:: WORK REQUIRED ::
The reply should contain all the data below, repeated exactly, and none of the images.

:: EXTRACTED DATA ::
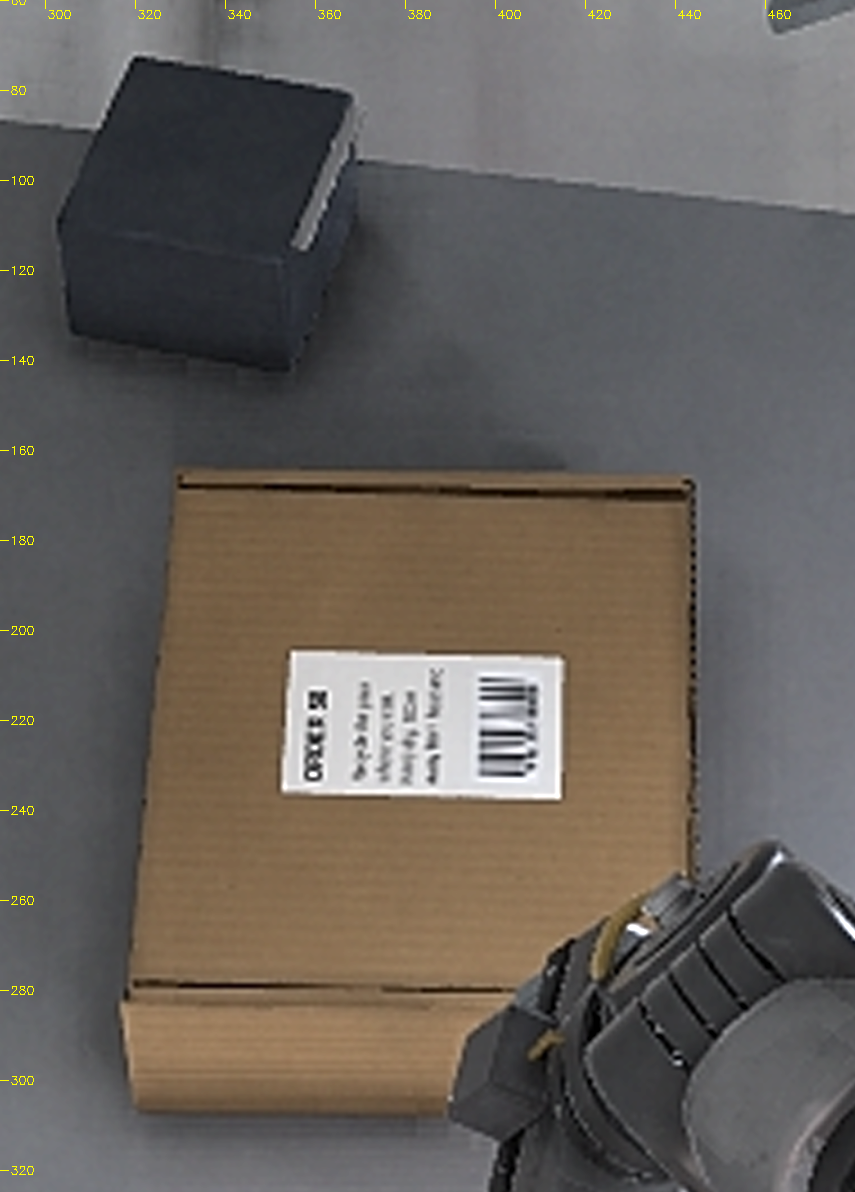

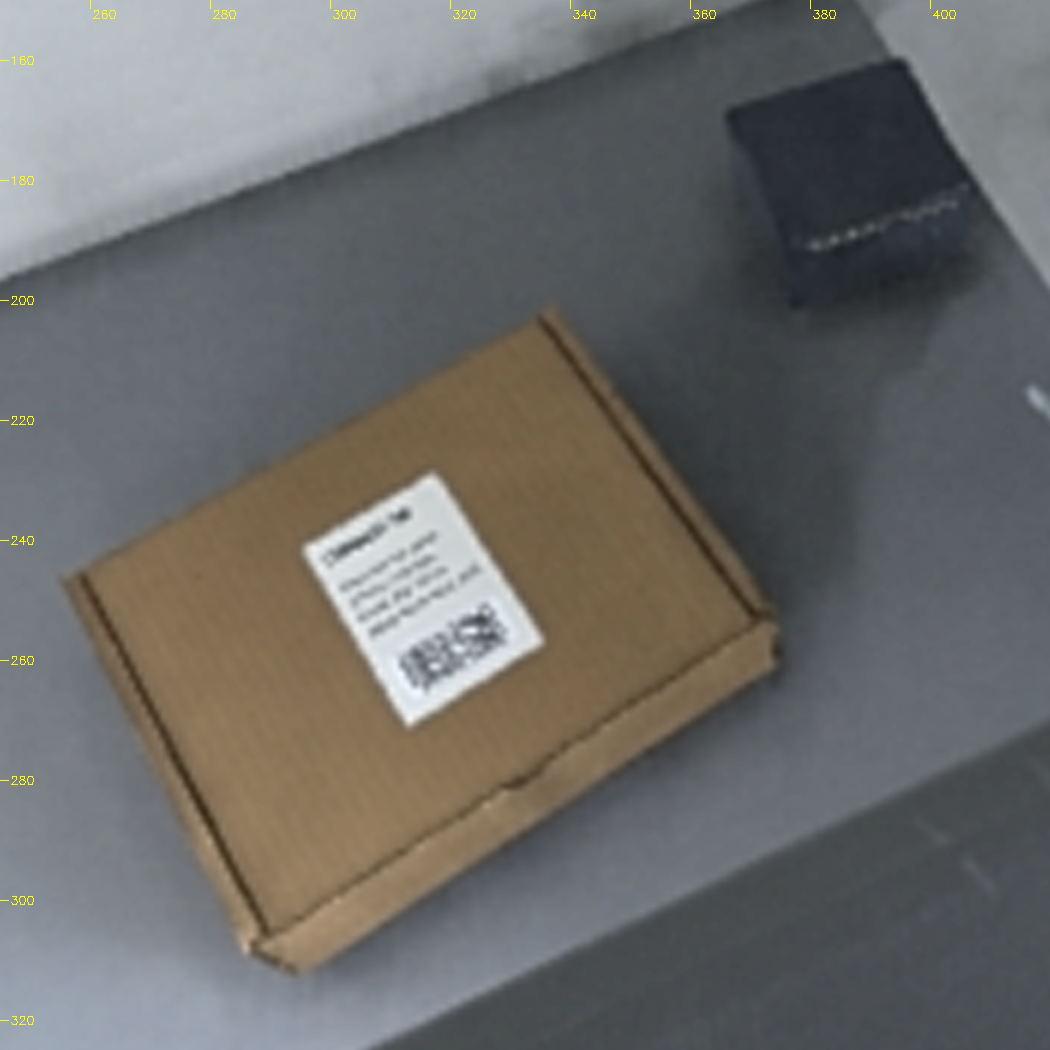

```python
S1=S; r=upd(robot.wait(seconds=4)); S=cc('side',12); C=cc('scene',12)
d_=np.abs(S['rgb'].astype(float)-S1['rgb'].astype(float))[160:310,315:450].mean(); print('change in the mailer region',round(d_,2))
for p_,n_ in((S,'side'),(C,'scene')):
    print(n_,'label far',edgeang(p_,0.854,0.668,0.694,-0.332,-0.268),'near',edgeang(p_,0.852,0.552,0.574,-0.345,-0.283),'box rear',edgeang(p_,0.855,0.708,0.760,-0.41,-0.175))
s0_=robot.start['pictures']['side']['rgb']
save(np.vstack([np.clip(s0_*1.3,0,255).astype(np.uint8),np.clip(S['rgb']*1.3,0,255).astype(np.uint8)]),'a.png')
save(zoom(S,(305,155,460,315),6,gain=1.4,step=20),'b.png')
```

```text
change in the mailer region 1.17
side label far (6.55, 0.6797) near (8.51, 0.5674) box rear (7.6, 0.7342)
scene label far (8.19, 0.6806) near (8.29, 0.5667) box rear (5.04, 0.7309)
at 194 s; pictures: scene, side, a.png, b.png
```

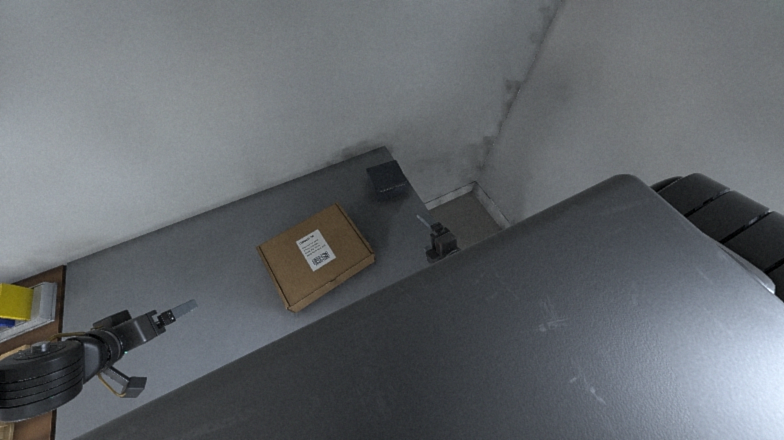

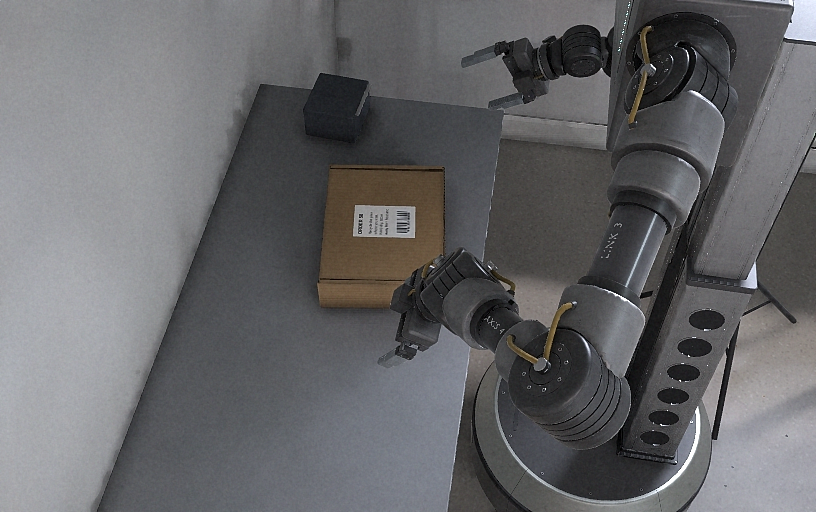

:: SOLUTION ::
```python
S1=S; r=upd(robot.wait(seconds=4)); S=cc('side',12); C=cc('scene',12)
d_=np.abs(S['rgb'].astype(float)-S1['rgb'].astype(float))[160:310,315:450].mean(); print('change in the mailer region',round(d_,2))
for p_,n_ in((S,'side'),(C,'scene')):
    print(n_,'label far',edgeang(p_,0.854,0.668,0.694,-0.332,-0.268),'near',edgeang(p_,0.852,0.552,0.574,-0.345,-0.283),'box rear',edgeang(p_,0.855,0.708,0.760,-0.41,-0.175))
s0_=robot.start['pictures']['side']['rgb']
save(np.vstack([np.clip(s0_*1.3,0,255).astype(np.uint8),np.clip(S['rgb']*1.3,0,255).astype(np.uint8)]),'a.png')
save(zoom(S,(305,155,460,315),6,gain=1.4,step=20),'b.png')
```

```text
change in the mailer region 1.17
side label far (6.55, 0.6797) near (8.51, 0.5674) box rear (7.6, 0.7342)
scene label far (8.19, 0.6806) near (8.29, 0.5667) box rear (5.04, 0.7309)
at 194 s; pictures: scene, side, a.png, b.png
```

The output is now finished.